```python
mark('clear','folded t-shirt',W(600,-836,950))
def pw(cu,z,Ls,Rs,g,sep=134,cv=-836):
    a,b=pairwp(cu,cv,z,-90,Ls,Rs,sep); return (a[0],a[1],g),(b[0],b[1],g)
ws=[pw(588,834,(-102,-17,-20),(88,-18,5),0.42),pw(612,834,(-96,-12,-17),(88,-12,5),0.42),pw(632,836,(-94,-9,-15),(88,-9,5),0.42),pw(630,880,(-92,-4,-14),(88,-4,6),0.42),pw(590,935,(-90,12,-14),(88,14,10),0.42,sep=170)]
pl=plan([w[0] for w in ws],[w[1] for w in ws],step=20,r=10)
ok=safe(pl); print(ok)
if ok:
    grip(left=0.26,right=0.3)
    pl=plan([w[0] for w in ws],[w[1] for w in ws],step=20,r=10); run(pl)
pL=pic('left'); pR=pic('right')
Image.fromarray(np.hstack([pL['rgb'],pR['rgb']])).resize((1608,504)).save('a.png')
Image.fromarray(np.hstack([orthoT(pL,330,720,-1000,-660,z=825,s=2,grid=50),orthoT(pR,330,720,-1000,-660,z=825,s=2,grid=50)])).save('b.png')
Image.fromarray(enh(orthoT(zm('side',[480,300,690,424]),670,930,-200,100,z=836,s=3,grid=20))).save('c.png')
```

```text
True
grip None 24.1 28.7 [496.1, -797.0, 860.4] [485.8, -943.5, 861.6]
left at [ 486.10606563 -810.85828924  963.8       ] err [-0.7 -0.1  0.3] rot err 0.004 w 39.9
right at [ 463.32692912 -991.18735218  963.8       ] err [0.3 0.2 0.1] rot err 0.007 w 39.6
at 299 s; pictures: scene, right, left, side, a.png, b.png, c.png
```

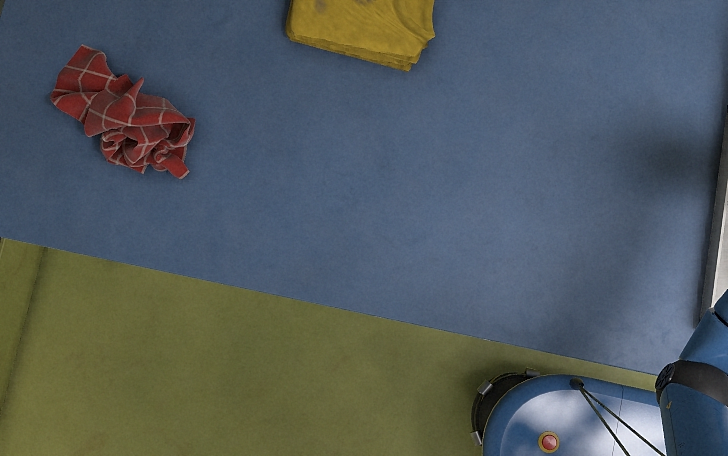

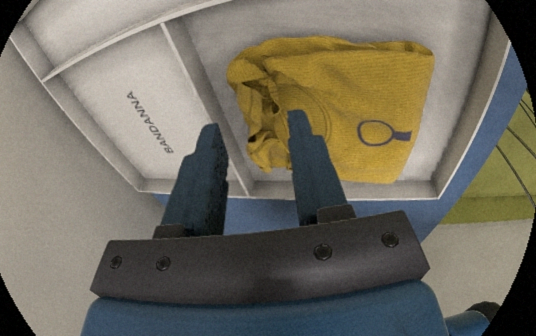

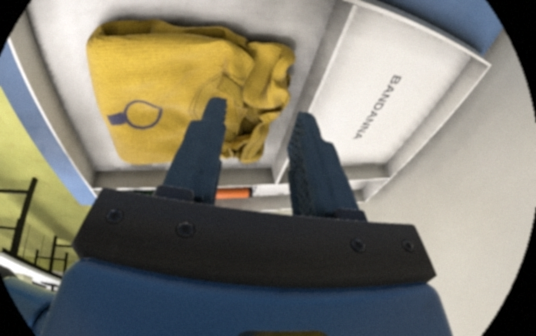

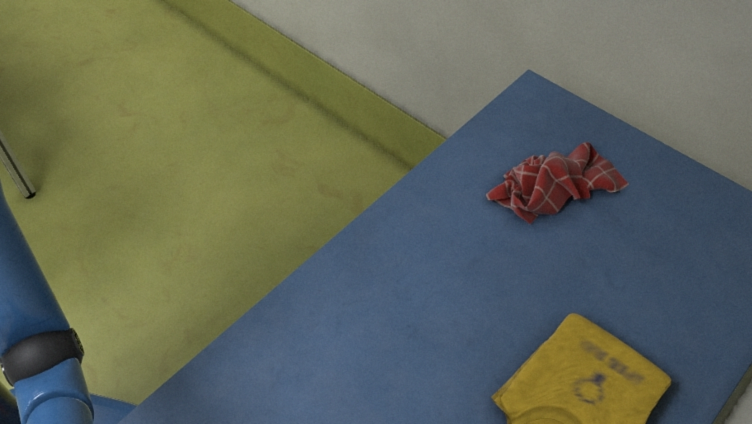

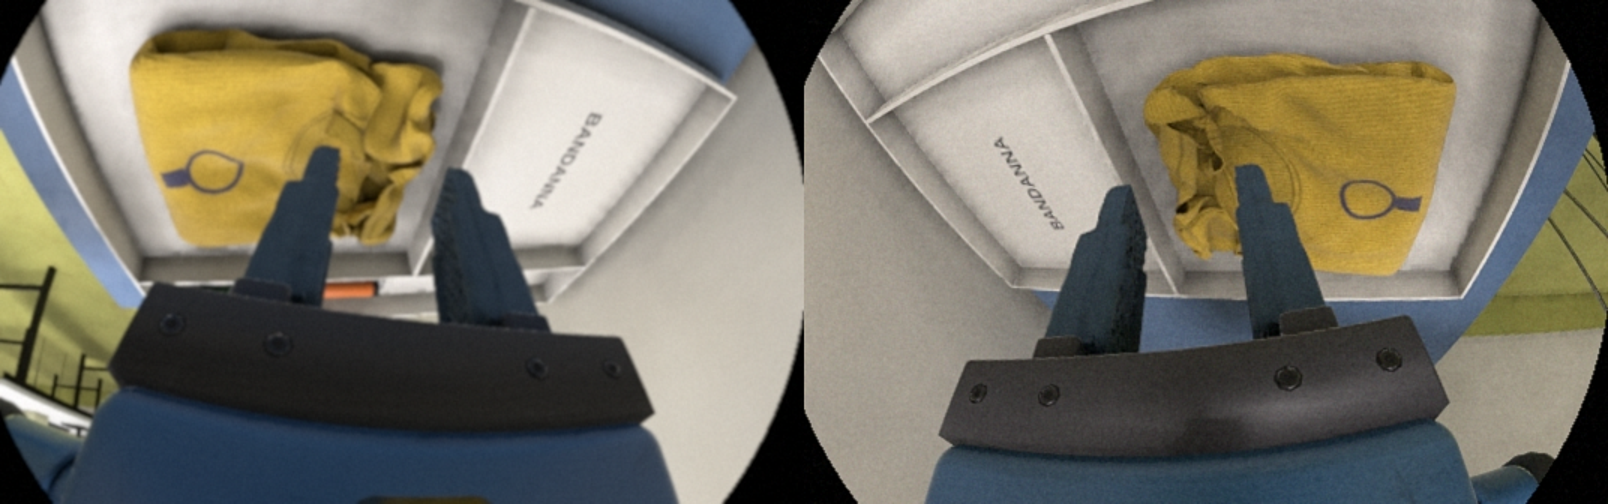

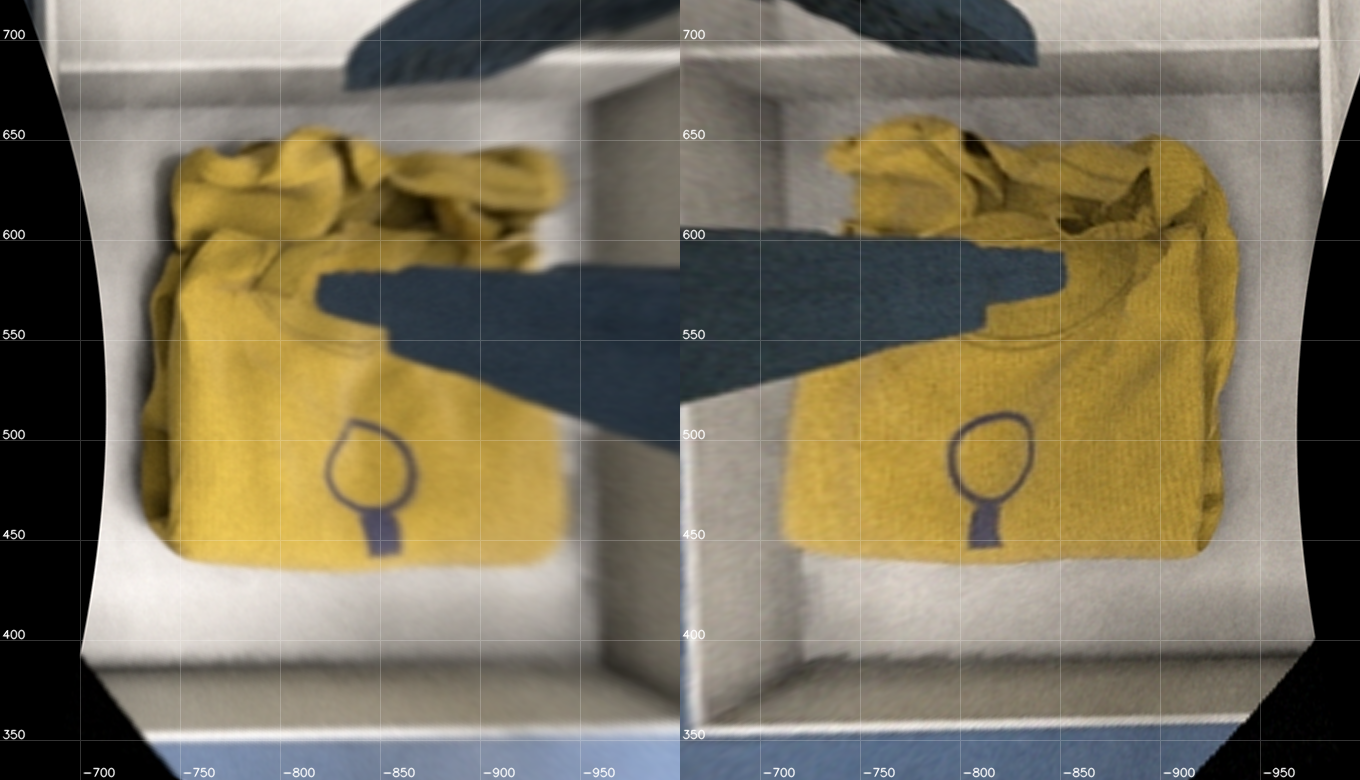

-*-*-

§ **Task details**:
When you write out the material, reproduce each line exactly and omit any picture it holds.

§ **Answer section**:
```python
mark('clear','folded t-shirt',W(600,-836,950))
def pw(cu,z,Ls,Rs,g,sep=134,cv=-836):
    a,b=pairwp(cu,cv,z,-90,Ls,Rs,sep); return (a[0],a[1],g),(b[0],b[1],g)
ws=[pw(588,834,(-102,-17,-20),(88,-18,5),0.42),pw(612,834,(-96,-12,-17),(88,-12,5),0.42),pw(632,836,(-94,-9,-15),(88,-9,5),0.42),pw(630,880,(-92,-4,-14),(88,-4,6),0.42),pw(590,935,(-90,12,-14),(88,14,10),0.42,sep=170)]
pl=plan([w[0] for w in ws],[w[1] for w in ws],step=20,r=10)
ok=safe(pl); print(ok)
if ok:
    grip(left=0.26,right=0.3)
    pl=plan([w[0] for w in ws],[w[1] for w in ws],step=20,r=10); run(pl)
pL=pic('left'); pR=pic('right')
Image.fromarray(np.hstack([pL['rgb'],pR['rgb']])).resize((1608,504)).save('a.png')
Image.fromarray(np.hstack([orthoT(pL,330,720,-1000,-660,z=825,s=2,grid=50),orthoT(pR,330,720,-1000,-660,z=825,s=2,grid=50)])).save('b.png')
Image.fromarray(enh(orthoT(zm('side',[480,300,690,424]),670,930,-200,100,z=836,s=3,grid=20))).save('c.png')
```

```text
True
grip None 24.1 28.7 [496.1, -797.0, 860.4] [485.8, -943.5, 861.6]
left at [ 486.10606563 -810.85828924  963.8       ] err [-0.7 -0.1  0.3] rot err 0.004 w 39.9
right at [ 463.32692912 -991.18735218  963.8       ] err [0.3 0.2 0.1] rot err 0.007 w 39.6
at 299 s; pictures: scene, right, left, side, a.png, b.png, c.png
```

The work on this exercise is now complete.